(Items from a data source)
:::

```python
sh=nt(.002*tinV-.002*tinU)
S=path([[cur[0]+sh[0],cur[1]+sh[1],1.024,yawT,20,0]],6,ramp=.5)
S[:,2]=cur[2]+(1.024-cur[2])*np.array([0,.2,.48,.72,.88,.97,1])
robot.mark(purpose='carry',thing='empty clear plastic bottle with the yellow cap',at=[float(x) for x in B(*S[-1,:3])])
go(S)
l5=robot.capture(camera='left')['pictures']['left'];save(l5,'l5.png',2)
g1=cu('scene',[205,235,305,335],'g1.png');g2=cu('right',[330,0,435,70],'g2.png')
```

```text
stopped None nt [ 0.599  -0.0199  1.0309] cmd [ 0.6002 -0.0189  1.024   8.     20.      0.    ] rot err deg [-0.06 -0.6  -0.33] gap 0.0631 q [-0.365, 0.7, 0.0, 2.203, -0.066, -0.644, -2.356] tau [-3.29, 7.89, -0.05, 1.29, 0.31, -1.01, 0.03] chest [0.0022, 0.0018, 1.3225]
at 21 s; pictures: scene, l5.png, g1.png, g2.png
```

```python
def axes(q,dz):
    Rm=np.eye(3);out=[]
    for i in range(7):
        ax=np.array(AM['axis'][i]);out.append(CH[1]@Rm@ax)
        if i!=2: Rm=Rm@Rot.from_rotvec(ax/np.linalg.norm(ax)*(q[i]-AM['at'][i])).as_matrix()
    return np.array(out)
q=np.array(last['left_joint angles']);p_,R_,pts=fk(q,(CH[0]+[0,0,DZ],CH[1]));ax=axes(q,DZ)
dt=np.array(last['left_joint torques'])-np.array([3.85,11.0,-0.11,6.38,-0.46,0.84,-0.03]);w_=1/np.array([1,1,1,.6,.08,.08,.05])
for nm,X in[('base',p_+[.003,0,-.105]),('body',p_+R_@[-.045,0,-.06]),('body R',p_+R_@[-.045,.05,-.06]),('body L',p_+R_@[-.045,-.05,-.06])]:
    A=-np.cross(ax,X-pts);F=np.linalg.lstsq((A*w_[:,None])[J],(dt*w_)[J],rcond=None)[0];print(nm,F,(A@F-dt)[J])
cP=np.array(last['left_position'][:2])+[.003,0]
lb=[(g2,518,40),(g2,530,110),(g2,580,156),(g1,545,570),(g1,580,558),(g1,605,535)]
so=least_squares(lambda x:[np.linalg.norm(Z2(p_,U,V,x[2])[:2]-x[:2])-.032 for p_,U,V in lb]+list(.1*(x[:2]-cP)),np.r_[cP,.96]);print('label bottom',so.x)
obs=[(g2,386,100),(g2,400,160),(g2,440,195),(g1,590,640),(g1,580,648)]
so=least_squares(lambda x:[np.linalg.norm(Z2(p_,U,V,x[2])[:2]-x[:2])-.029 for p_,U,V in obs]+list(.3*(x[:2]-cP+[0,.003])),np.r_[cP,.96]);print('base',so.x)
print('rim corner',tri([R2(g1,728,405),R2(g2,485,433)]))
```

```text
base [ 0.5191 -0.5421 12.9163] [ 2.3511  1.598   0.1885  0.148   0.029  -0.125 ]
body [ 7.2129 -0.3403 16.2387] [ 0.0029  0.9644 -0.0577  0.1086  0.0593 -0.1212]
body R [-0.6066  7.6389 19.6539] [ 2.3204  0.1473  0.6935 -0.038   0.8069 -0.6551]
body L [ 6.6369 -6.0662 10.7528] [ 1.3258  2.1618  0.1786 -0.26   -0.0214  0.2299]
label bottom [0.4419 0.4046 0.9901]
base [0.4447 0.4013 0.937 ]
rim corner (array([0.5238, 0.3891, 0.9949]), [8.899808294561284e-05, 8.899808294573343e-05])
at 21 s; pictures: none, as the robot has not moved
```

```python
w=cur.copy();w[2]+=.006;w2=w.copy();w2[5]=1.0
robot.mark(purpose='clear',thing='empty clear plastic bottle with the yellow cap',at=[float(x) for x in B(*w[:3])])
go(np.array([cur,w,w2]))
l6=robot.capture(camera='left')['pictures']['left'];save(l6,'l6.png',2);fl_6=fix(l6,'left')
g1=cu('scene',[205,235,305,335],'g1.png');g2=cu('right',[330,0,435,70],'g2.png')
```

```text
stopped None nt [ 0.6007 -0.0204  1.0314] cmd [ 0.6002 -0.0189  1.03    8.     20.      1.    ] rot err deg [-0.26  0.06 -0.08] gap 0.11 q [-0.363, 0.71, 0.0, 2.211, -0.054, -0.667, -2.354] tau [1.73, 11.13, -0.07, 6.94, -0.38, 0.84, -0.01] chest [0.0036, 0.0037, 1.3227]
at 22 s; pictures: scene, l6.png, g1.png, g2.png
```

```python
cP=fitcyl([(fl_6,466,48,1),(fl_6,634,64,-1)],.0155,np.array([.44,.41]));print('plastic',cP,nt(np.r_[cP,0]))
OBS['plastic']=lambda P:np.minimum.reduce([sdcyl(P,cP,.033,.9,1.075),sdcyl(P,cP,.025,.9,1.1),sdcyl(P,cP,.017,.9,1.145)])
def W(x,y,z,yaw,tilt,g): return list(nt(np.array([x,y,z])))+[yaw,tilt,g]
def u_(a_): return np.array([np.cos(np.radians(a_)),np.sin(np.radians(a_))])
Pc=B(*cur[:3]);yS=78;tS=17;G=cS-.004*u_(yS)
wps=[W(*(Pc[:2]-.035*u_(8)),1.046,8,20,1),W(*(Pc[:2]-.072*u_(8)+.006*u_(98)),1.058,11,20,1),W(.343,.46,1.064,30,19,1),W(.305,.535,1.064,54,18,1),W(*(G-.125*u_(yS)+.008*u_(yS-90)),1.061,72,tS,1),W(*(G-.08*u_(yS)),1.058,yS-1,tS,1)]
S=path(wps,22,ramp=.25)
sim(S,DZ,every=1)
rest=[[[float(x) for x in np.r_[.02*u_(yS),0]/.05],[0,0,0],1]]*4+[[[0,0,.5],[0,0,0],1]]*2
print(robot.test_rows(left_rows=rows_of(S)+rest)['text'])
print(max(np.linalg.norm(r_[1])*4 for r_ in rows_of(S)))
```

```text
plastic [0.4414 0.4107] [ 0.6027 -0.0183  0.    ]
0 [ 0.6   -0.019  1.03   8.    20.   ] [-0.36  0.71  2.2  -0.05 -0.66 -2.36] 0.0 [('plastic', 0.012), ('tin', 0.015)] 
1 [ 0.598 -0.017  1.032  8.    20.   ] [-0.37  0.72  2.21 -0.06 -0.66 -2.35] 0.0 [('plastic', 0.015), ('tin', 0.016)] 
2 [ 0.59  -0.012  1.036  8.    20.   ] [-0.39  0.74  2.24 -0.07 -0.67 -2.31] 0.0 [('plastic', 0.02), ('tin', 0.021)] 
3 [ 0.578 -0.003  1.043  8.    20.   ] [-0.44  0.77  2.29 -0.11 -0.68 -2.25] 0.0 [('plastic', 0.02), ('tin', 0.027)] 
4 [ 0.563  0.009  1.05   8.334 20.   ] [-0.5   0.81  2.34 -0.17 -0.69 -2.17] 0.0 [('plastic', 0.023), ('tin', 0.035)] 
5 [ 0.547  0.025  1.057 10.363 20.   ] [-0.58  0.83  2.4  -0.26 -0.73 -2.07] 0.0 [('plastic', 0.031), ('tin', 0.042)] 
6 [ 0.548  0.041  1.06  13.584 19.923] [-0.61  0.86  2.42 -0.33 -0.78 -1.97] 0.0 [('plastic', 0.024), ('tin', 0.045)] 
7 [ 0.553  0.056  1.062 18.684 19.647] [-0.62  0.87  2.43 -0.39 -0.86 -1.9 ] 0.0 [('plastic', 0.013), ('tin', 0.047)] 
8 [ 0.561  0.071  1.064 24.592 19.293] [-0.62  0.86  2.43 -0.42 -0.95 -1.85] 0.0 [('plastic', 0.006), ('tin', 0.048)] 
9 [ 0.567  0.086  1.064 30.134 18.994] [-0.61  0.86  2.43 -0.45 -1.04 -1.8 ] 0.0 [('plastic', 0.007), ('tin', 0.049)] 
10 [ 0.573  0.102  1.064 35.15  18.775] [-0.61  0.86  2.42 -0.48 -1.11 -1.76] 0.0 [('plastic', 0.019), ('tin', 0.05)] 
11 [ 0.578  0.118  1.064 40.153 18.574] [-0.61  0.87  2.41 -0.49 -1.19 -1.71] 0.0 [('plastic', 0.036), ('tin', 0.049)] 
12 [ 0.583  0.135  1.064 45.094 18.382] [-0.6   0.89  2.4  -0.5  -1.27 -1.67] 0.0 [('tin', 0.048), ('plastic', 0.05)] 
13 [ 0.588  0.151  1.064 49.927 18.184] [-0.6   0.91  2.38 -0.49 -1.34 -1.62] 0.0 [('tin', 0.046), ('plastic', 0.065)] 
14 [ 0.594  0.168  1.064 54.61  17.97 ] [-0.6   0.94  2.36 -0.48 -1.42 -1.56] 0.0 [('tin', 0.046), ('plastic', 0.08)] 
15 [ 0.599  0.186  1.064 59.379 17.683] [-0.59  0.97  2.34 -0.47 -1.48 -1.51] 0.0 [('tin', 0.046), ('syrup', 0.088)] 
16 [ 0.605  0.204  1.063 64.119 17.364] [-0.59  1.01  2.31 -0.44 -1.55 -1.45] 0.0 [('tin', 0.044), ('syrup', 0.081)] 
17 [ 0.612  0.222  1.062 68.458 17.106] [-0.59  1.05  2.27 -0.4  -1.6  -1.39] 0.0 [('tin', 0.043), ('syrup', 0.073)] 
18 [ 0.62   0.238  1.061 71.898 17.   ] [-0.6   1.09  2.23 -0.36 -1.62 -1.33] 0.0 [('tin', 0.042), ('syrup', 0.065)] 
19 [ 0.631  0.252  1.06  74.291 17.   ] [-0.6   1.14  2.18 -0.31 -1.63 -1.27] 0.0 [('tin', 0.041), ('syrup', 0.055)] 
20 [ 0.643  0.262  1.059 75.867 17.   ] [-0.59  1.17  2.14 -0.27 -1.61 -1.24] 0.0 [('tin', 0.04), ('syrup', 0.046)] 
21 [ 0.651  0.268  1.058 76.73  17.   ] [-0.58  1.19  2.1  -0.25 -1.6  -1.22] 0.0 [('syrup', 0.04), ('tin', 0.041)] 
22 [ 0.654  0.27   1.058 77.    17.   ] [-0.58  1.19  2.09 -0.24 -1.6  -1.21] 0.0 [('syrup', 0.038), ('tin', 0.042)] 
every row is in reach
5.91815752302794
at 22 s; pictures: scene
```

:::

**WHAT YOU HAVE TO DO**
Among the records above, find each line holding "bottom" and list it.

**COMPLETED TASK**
so=least_squares(lambda x:[np.linalg.norm(Z2(p_,U,V,x[2])[:2]-x[:2])-.032 for p_,U,V in lb]+list(.1*(x[:2]-cP)),np.r_[cP,.96]);print('label bottom',so.x)
label bottom [0.4419 0.4046 0.9901]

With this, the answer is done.